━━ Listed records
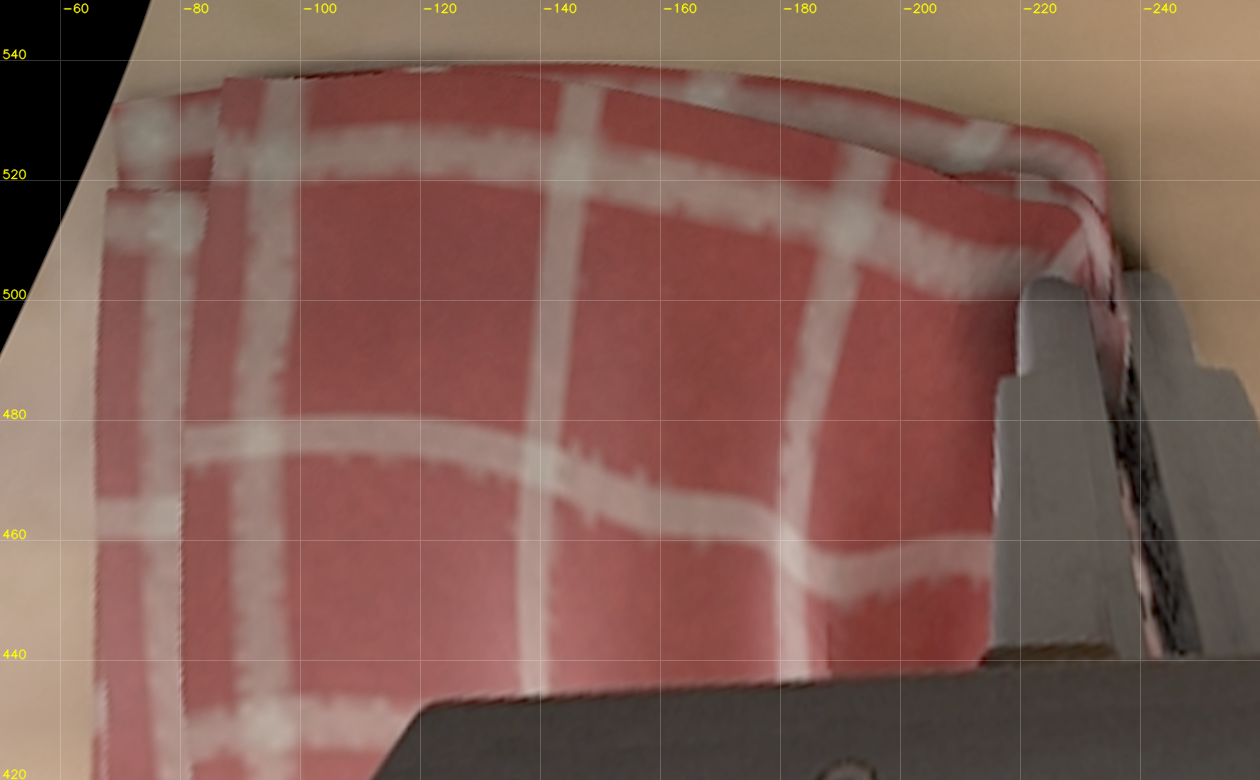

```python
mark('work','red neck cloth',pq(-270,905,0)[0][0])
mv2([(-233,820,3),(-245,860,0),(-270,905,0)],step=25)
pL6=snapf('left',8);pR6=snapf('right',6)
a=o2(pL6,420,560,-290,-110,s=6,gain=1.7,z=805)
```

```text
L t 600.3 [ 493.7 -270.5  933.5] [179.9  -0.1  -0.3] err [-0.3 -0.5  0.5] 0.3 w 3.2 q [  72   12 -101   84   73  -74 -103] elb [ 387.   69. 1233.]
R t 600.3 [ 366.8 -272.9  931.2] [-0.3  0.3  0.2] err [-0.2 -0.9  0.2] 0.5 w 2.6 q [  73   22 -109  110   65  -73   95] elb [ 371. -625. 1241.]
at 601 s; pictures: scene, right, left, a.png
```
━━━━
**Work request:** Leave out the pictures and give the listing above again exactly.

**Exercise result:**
```python
mark('work','red neck cloth',pq(-270,905,0)[0][0])
mv2([(-233,820,3),(-245,860,0),(-270,905,0)],step=25)
pL6=snapf('left',8);pR6=snapf('right',6)
a=o2(pL6,420,560,-290,-110,s=6,gain=1.7,z=805)
```

```text
L t 600.3 [ 493.7 -270.5  933.5] [179.9  -0.1  -0.3] err [-0.3 -0.5  0.5] 0.3 w 3.2 q [  72   12 -101   84   73  -74 -103] elb [ 387.   69. 1233.]
R t 600.3 [ 366.8 -272.9  931.2] [-0.3  0.3  0.2] err [-0.2 -0.9  0.2] 0.5 w 2.6 q [  73   22 -109  110   65  -73   95] elb [ 371. -625. 1241.]
at 601 s; pictures: scene, right, left, a.png
```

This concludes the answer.